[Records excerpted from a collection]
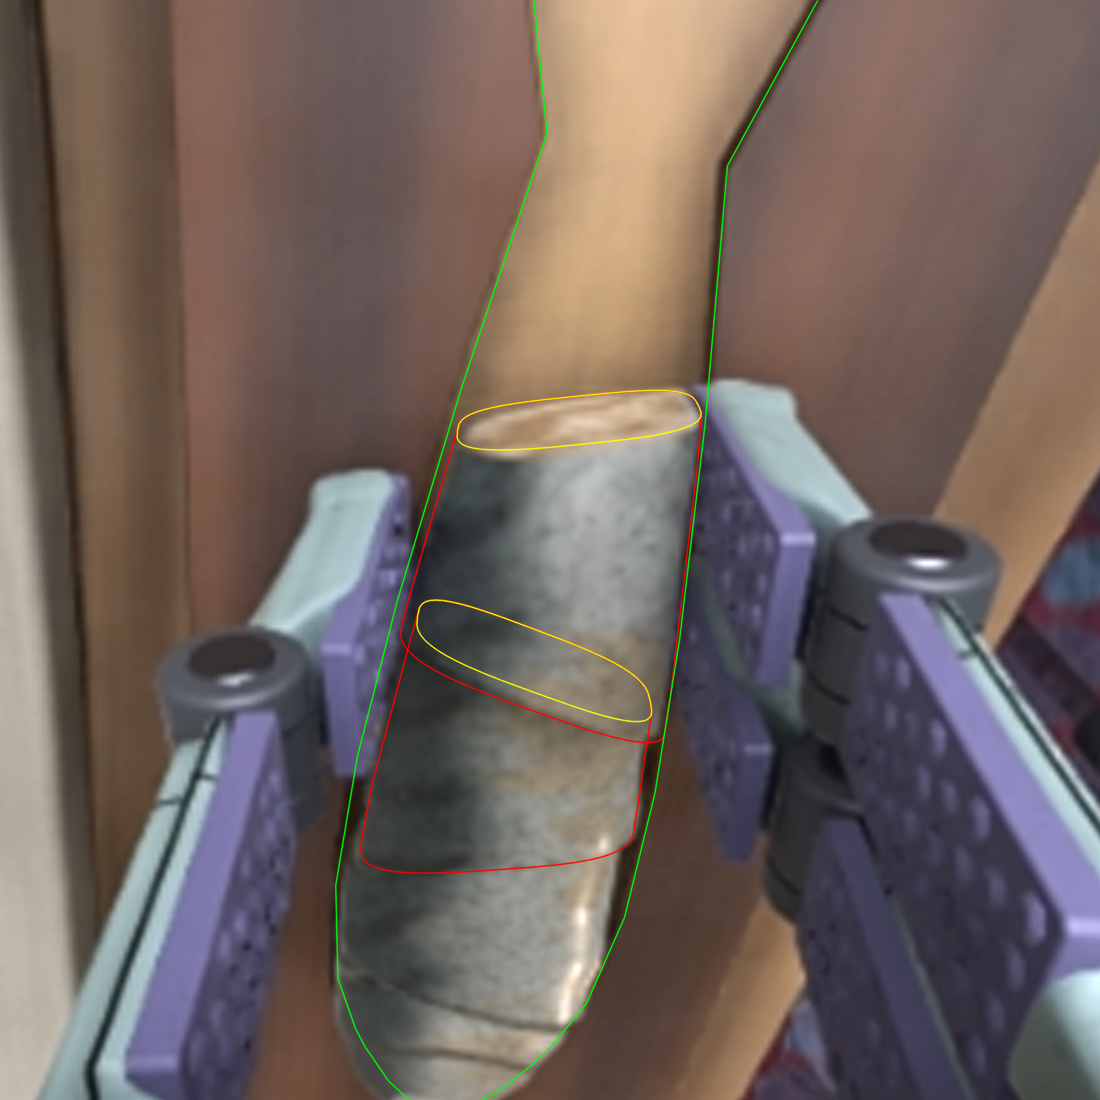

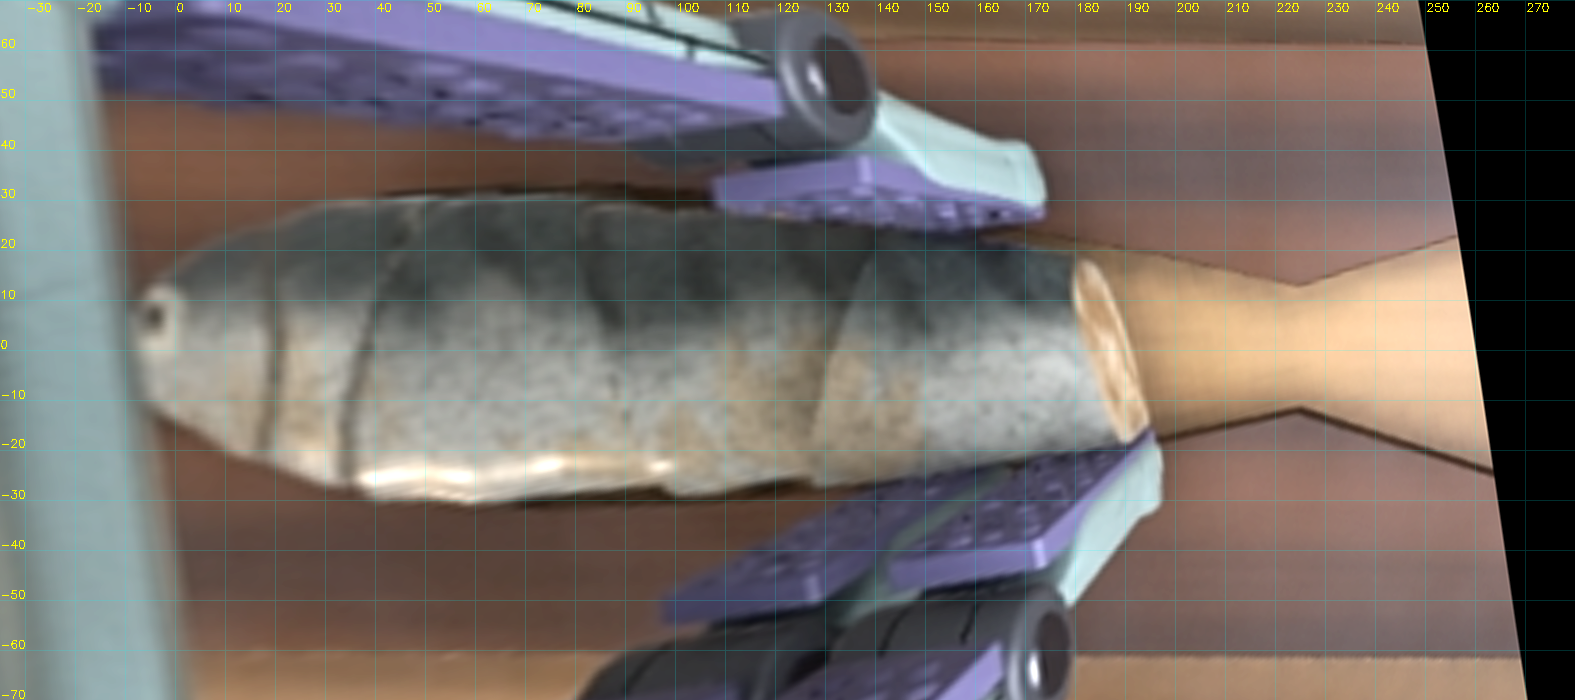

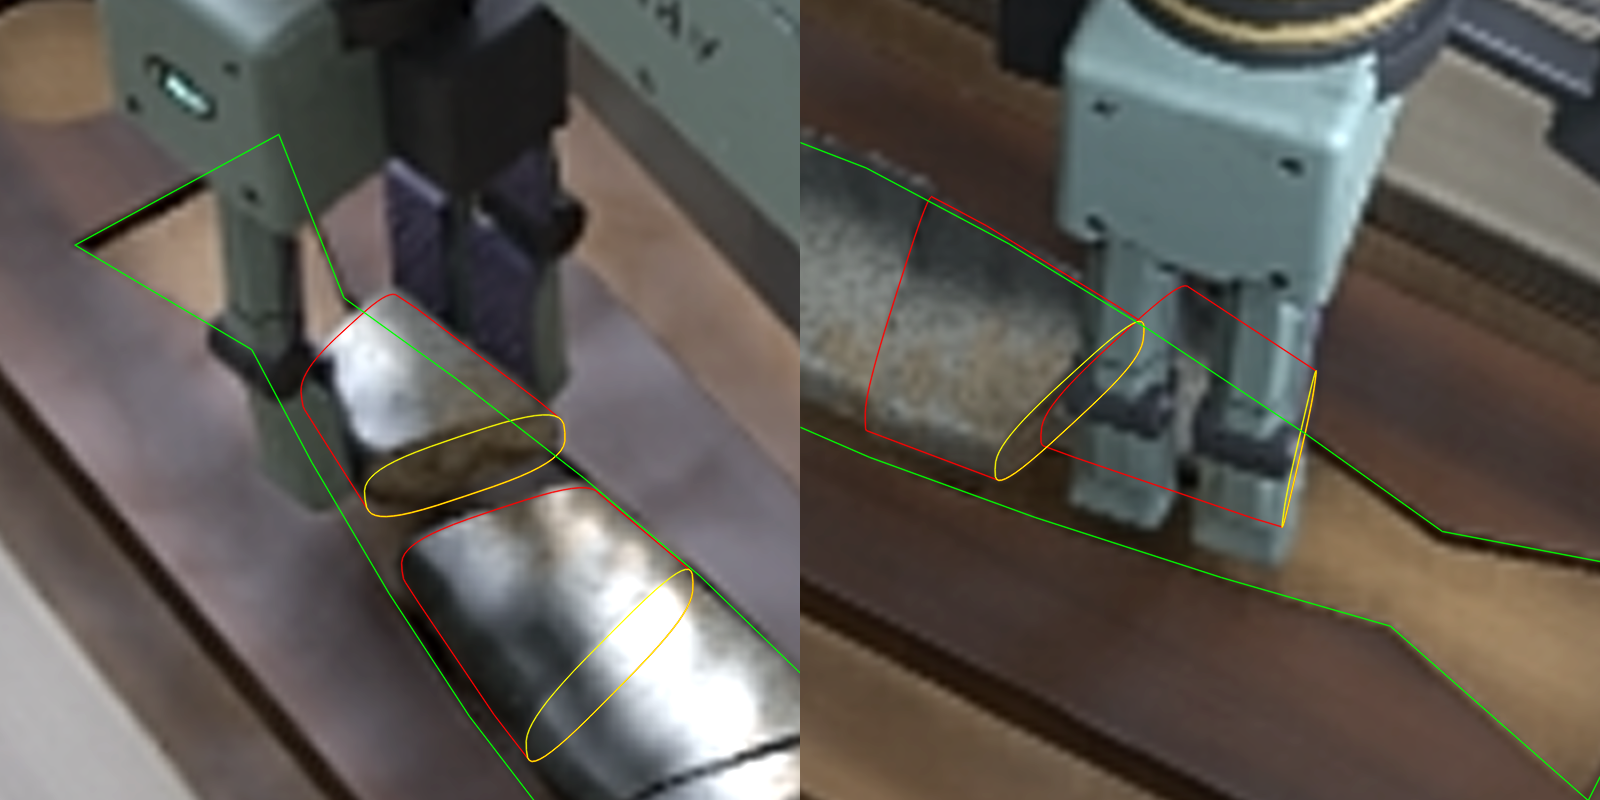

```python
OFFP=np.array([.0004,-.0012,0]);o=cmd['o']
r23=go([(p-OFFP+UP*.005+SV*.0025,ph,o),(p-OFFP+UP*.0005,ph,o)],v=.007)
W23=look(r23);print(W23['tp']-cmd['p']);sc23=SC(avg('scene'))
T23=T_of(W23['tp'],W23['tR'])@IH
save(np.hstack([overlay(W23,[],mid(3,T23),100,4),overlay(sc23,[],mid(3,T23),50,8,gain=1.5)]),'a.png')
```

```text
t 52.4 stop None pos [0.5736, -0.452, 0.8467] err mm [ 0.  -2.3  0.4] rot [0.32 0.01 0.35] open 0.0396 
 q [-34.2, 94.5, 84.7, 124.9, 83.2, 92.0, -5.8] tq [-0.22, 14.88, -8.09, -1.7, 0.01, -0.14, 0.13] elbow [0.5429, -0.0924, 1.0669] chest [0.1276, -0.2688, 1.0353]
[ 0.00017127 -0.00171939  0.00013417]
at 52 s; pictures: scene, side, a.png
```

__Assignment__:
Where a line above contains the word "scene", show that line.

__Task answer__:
W23=look(r23);print(W23['tp']-cmd['p']);sc23=SC(avg('scene'))
at 52 s; pictures: scene, side, a.png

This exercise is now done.